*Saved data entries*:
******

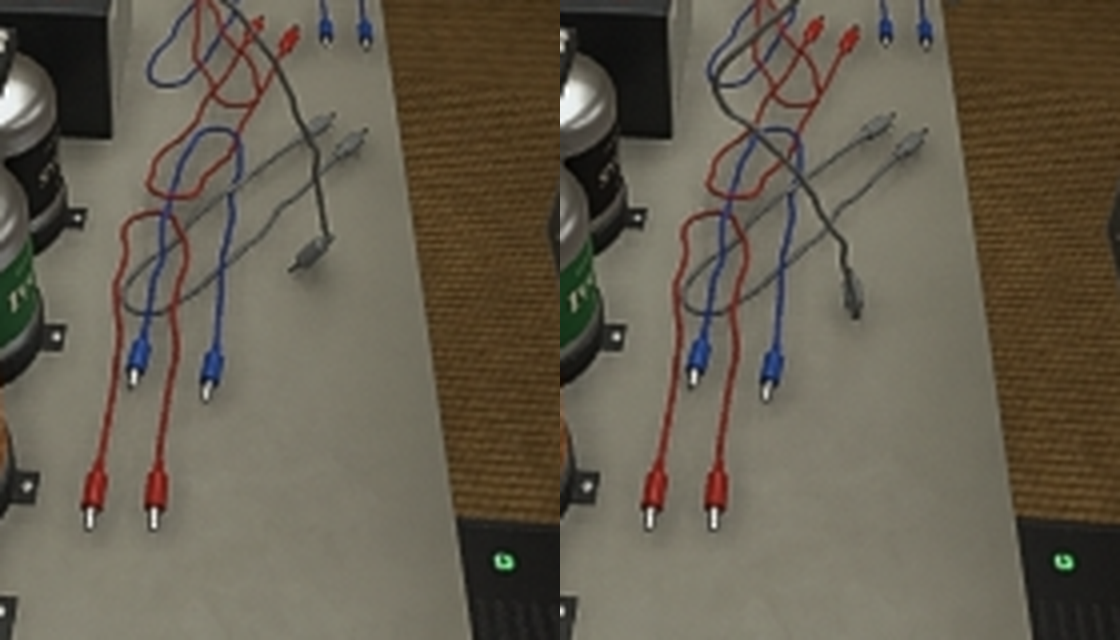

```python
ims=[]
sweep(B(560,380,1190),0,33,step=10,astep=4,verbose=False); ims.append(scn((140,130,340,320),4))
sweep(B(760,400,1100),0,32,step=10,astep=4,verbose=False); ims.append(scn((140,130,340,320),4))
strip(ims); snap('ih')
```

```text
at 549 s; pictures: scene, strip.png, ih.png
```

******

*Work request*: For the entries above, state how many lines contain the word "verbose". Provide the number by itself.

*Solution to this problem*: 2